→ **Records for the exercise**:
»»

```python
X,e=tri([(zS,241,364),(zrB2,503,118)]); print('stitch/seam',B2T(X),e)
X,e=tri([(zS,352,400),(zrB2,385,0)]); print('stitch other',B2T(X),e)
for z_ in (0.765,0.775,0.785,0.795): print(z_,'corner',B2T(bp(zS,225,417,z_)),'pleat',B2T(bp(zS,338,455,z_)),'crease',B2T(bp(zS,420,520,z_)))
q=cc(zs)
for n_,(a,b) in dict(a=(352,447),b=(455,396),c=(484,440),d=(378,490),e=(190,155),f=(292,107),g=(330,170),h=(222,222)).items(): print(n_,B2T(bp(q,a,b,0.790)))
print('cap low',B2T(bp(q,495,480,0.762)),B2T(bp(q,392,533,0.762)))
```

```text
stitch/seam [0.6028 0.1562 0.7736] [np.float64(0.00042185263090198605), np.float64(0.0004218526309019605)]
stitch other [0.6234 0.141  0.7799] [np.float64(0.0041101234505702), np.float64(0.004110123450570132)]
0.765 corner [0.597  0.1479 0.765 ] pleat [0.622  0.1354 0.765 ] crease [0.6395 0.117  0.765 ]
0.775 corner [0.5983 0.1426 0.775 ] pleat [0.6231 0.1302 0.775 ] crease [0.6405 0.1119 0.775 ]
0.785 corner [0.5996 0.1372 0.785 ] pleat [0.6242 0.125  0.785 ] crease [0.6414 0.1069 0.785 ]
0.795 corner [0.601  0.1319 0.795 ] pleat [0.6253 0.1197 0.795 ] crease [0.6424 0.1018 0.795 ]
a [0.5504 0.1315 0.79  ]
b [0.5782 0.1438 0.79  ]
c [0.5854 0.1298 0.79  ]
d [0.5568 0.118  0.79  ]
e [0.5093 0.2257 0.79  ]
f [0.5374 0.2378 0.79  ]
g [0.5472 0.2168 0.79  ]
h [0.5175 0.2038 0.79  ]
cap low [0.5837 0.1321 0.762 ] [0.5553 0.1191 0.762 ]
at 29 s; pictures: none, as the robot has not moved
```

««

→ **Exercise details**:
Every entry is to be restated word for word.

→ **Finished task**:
```python
X,e=tri([(zS,241,364),(zrB2,503,118)]); print('stitch/seam',B2T(X),e)
X,e=tri([(zS,352,400),(zrB2,385,0)]); print('stitch other',B2T(X),e)
for z_ in (0.765,0.775,0.785,0.795): print(z_,'corner',B2T(bp(zS,225,417,z_)),'pleat',B2T(bp(zS,338,455,z_)),'crease',B2T(bp(zS,420,520,z_)))
q=cc(zs)
for n_,(a,b) in dict(a=(352,447),b=(455,396),c=(484,440),d=(378,490),e=(190,155),f=(292,107),g=(330,170),h=(222,222)).items(): print(n_,B2T(bp(q,a,b,0.790)))
print('cap low',B2T(bp(q,495,480,0.762)),B2T(bp(q,392,533,0.762)))
```

```text
stitch/seam [0.6028 0.1562 0.7736] [np.float64(0.00042185263090198605), np.float64(0.0004218526309019605)]
stitch other [0.6234 0.141  0.7799] [np.float64(0.0041101234505702), np.float64(0.004110123450570132)]
0.765 corner [0.597  0.1479 0.765 ] pleat [0.622  0.1354 0.765 ] crease [0.6395 0.117  0.765 ]
0.775 corner [0.5983 0.1426 0.775 ] pleat [0.6231 0.1302 0.775 ] crease [0.6405 0.1119 0.775 ]
0.785 corner [0.5996 0.1372 0.785 ] pleat [0.6242 0.125  0.785 ] crease [0.6414 0.1069 0.785 ]
0.795 corner [0.601  0.1319 0.795 ] pleat [0.6253 0.1197 0.795 ] crease [0.6424 0.1018 0.795 ]
a [0.5504 0.1315 0.79  ]
b [0.5782 0.1438 0.79  ]
c [0.5854 0.1298 0.79  ]
d [0.5568 0.118  0.79  ]
e [0.5093 0.2257 0.79  ]
f [0.5374 0.2378 0.79  ]
g [0.5472 0.2168 0.79  ]
h [0.5175 0.2038 0.79  ]
cap low [0.5837 0.1321 0.762 ] [0.5553 0.1191 0.762 ]
at 29 s; pictures: none, as the robot has not moved
```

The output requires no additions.